Implement Y = AB + CD using only NAND gates.

Q.) Implement Y = AB + CD using only NAND gates.

 Subject: Digital Circuit and System Design

To implement the logical function Y = AB + CD using only NAND gates, we need to understand the properties of NAND gates and how they can be used to create other logical functions. A NAND gate is a universal gate, which means that you can create any other logical operation using just NAND gates. The truth table for a NAND gate is as follows:

A B A NAND B
0 0 1
0 1 1
1 0 1
1 1 0

The logical expression for a NAND gate is:

[ \overline{AB} ]

Now, let's break down the process of implementing Y = AB + CD using only NAND gates step by step:

Step 1: Express the function using NAND operations

We can use De Morgan's Theorem to express the OR operation in terms of NAND operations. De Morgan's Theorem states that:

[ \overline{A + B} = \overline{A} \cdot \overline{B} ]

Using this theorem, we can rewrite the original function Y = AB + CD as:

[ Y = \overline{\overline{AB + CD}} ]

Now, we apply De Morgan's Theorem to the inner expression:

[ Y = \overline{\overline{AB} \cdot \overline{CD}} ]

Step 2: Implement the function using NAND gates

Now that we have the function expressed in terms of NAND operations, we can implement it using NAND gates. Here's how we can do it:

  1. Create the AB term using a NAND gate, but since we need AB and not its negation, we need to negate the output of the NAND gate.
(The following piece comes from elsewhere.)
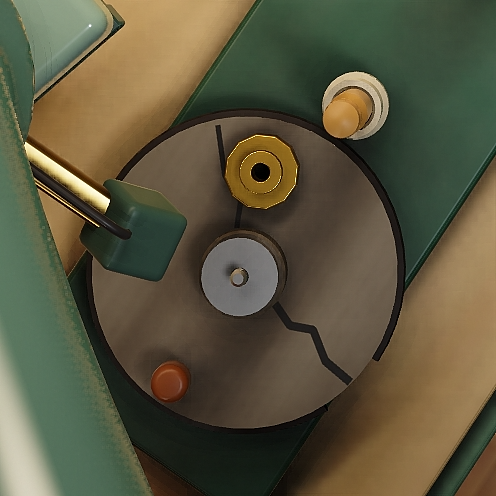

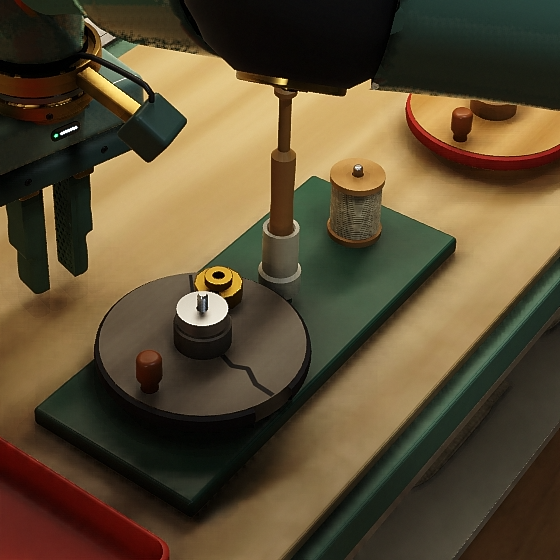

This requires two NAND gates: one to create the (\overline{AB}) term and another to negate it to get AB.

  2. Similarly, create the CD term using two NAND gates: one to create the (\overline{CD}) term and another to negate it to get CD.

  3. Finally, use a NAND gate to combine the negations of the AB and CD terms to get the final output Y.

Step 3: Draw the circuit diagram

Here's the circuit diagram using only NAND gates to implement Y = AB + CD:

  A ----|    |----|    |
        |NAND|    |NAND|----|    |
  B ----|    |----|    |    |NAND|---- Y
                    |  |    |
  C ----|    |----|  |  |    |
        |NAND|    |  |  |    |
  D ----|    |----|  |  |    |
                    |  |    |
                    |  |    |
                    |  |    |
                    |  |    |
                    ----    |
                             |
                             |

Step 4: Verify the implementation

To verify that the implementation is correct, we can create a truth table for the circuit and compare it to the truth table for the original function Y = AB + CD.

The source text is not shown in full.